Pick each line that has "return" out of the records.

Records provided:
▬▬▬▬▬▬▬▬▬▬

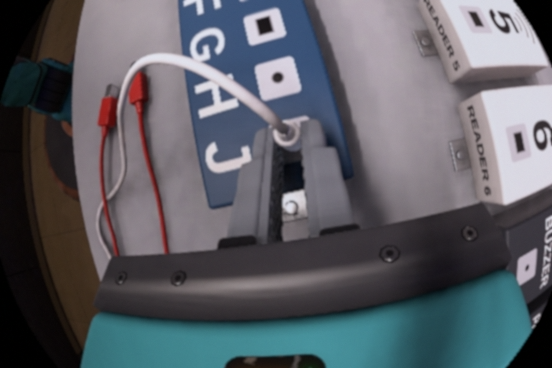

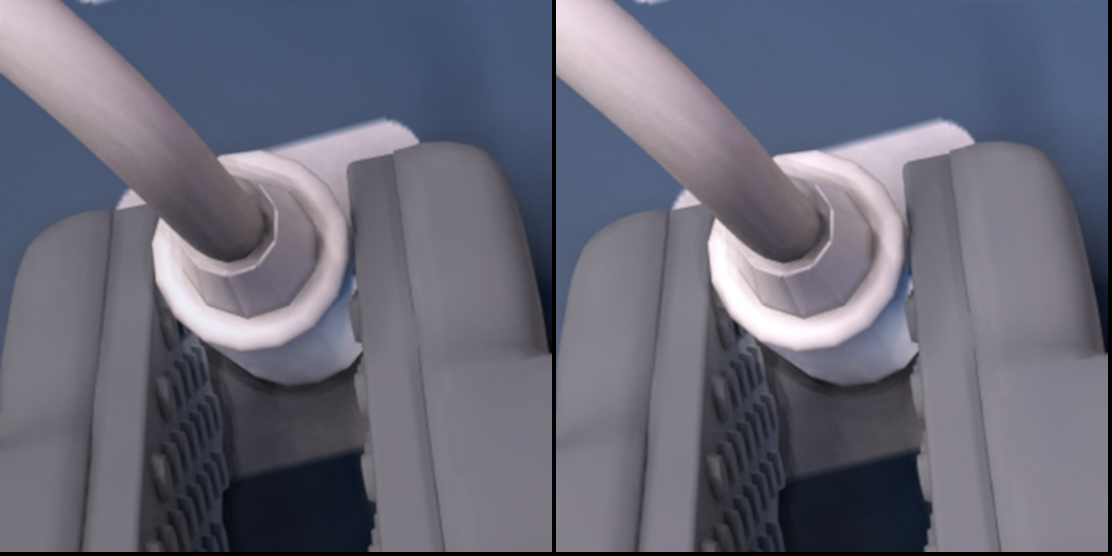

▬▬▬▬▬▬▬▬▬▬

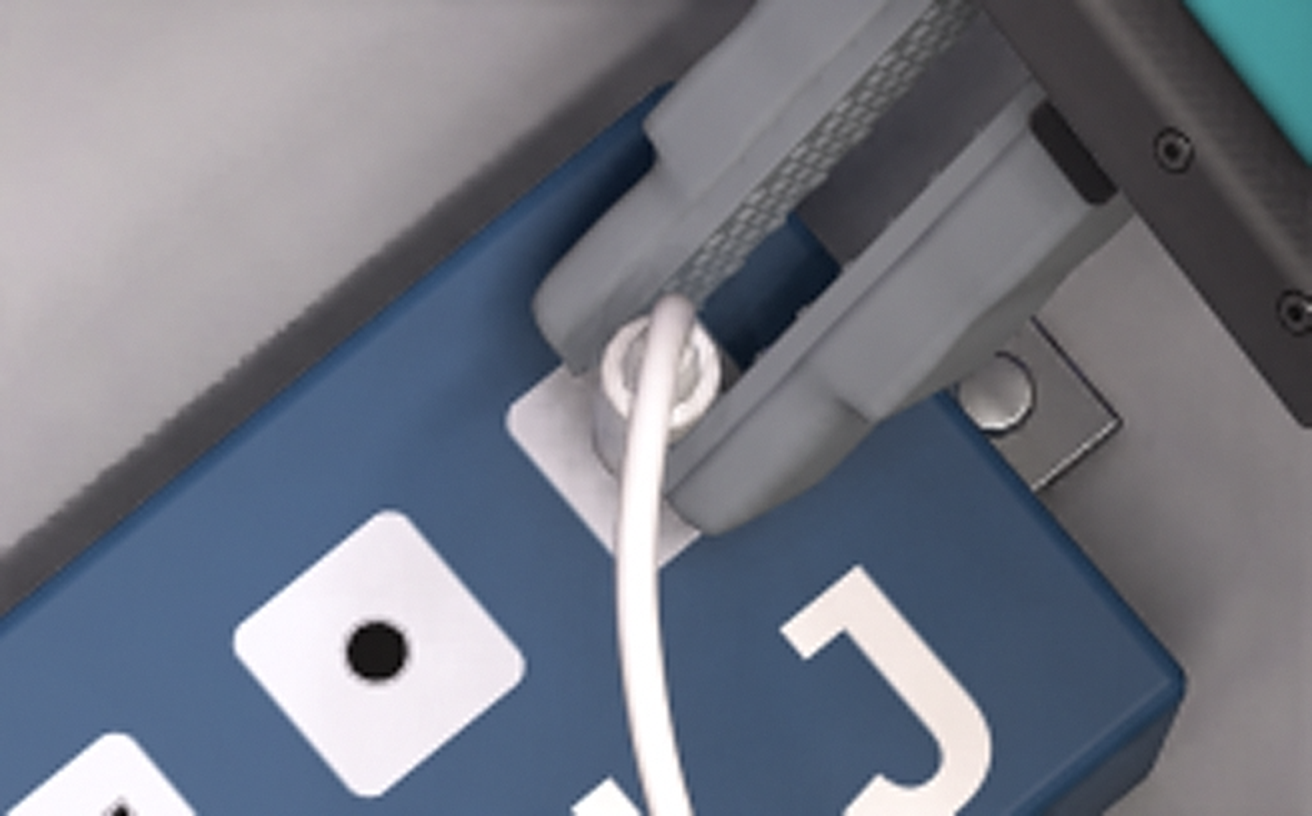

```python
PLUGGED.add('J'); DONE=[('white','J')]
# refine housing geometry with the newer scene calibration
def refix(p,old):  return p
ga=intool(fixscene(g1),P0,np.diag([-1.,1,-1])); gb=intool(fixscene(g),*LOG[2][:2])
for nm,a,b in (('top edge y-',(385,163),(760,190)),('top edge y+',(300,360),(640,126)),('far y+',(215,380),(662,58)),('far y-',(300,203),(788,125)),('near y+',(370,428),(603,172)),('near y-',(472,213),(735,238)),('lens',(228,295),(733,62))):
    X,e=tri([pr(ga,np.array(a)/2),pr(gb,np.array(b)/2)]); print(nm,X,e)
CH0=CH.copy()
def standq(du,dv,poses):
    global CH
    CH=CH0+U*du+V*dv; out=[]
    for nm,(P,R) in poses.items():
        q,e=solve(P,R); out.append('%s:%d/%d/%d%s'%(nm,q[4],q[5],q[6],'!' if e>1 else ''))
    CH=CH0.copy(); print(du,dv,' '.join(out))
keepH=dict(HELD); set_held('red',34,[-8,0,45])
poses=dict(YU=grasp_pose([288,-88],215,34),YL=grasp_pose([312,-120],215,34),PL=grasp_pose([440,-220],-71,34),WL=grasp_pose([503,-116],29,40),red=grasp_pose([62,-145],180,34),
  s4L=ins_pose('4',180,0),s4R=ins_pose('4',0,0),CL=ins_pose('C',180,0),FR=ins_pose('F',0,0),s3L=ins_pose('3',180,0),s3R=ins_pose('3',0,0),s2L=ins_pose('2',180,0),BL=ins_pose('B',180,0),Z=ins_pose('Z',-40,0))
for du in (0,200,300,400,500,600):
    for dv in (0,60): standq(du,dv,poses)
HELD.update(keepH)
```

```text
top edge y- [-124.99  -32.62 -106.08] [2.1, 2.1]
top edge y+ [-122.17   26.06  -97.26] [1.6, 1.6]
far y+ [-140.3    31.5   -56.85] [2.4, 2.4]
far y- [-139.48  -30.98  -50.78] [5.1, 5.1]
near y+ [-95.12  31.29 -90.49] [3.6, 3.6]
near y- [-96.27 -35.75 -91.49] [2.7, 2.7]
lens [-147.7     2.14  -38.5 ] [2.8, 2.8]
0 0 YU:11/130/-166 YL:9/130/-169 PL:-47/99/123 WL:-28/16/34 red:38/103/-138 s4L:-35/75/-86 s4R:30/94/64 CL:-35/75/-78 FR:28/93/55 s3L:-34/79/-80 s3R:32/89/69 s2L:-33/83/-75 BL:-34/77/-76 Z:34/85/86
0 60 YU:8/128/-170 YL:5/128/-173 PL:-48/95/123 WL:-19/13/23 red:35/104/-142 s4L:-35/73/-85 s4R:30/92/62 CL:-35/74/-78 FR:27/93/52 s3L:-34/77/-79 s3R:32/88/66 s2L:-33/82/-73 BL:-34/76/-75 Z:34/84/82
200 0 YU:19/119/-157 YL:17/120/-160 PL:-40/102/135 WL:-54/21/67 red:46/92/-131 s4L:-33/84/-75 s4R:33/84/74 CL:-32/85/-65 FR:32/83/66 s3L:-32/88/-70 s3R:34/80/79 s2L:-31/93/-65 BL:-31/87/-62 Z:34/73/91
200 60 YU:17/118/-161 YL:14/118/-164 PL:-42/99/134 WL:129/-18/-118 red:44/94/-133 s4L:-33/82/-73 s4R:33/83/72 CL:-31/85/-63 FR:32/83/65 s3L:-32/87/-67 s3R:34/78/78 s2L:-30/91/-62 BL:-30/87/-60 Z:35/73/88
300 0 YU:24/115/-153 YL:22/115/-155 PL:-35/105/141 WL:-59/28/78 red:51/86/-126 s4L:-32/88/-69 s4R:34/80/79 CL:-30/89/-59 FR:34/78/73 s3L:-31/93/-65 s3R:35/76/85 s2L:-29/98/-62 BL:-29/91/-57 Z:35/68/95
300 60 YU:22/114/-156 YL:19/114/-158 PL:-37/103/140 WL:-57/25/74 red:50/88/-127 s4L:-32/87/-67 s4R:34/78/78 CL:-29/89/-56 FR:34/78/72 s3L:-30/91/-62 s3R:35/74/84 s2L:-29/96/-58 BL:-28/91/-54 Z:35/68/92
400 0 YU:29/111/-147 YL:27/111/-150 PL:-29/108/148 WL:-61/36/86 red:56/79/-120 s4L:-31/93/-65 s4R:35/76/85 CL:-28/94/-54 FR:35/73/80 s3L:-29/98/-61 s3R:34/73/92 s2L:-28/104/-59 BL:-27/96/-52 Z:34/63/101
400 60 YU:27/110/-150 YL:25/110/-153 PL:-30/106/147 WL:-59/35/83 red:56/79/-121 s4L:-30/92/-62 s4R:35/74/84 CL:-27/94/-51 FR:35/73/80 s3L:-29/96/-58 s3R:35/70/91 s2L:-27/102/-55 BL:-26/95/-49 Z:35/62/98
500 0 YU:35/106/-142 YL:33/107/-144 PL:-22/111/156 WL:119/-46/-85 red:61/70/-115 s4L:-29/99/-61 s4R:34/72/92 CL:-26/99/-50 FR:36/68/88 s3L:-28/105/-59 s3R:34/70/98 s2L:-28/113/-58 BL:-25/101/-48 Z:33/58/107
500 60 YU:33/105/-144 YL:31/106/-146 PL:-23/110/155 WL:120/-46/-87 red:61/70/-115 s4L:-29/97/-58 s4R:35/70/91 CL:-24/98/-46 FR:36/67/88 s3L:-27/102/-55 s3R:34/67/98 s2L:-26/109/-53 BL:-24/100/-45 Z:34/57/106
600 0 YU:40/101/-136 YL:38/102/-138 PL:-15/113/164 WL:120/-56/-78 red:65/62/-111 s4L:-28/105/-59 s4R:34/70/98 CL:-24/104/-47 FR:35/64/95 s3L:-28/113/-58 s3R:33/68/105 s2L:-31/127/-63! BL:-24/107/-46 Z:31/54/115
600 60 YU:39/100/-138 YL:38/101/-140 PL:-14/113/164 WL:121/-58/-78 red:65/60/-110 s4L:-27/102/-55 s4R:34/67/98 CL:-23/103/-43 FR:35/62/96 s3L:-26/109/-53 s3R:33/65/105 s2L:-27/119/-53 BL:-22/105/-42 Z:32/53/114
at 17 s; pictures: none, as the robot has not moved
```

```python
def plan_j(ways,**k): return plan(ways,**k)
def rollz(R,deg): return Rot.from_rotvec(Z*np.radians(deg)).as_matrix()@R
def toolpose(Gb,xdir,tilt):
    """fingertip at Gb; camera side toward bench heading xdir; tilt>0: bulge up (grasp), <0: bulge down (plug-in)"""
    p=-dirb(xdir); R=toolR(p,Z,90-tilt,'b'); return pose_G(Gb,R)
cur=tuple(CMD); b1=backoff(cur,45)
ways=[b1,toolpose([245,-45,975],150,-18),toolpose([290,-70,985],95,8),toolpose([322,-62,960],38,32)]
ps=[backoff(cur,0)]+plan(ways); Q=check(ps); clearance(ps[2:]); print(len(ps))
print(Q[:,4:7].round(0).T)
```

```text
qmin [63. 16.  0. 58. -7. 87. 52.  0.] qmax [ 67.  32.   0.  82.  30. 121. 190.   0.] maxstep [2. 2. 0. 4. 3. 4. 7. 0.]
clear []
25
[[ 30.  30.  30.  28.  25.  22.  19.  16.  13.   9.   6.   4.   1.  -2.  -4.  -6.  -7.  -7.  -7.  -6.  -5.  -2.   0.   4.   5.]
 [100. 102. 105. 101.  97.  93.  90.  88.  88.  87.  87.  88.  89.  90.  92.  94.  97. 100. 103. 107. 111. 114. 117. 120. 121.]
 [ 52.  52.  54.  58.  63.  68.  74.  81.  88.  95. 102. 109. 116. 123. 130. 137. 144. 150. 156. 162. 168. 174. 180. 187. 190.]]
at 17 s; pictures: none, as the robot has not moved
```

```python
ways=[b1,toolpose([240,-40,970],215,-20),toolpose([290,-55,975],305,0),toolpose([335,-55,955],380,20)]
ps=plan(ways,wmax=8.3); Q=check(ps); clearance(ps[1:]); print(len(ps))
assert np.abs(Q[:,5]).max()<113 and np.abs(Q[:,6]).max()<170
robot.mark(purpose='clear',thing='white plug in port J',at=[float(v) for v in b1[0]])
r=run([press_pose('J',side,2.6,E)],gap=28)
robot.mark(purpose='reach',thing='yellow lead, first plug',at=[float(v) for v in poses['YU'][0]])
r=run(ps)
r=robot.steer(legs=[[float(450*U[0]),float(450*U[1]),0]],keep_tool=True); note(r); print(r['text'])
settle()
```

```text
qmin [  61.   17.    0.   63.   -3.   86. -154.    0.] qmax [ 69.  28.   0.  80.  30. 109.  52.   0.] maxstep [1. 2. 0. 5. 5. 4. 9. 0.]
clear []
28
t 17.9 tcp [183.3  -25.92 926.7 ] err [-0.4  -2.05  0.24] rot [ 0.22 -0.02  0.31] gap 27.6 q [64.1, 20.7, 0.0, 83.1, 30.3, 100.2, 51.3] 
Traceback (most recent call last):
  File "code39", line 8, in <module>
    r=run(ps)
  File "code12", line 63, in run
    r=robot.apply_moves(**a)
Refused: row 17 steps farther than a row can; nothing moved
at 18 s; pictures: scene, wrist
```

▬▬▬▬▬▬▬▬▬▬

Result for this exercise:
def refix(p,old):  return p
def plan_j(ways,**k): return plan(ways,**k)
def rollz(R,deg): return Rot.from_rotvec(Z*np.radians(deg)).as_matrix()@R
    p=-dirb(xdir); R=toolR(p,Z,90-tilt,'b'); return pose_G(Gb,R)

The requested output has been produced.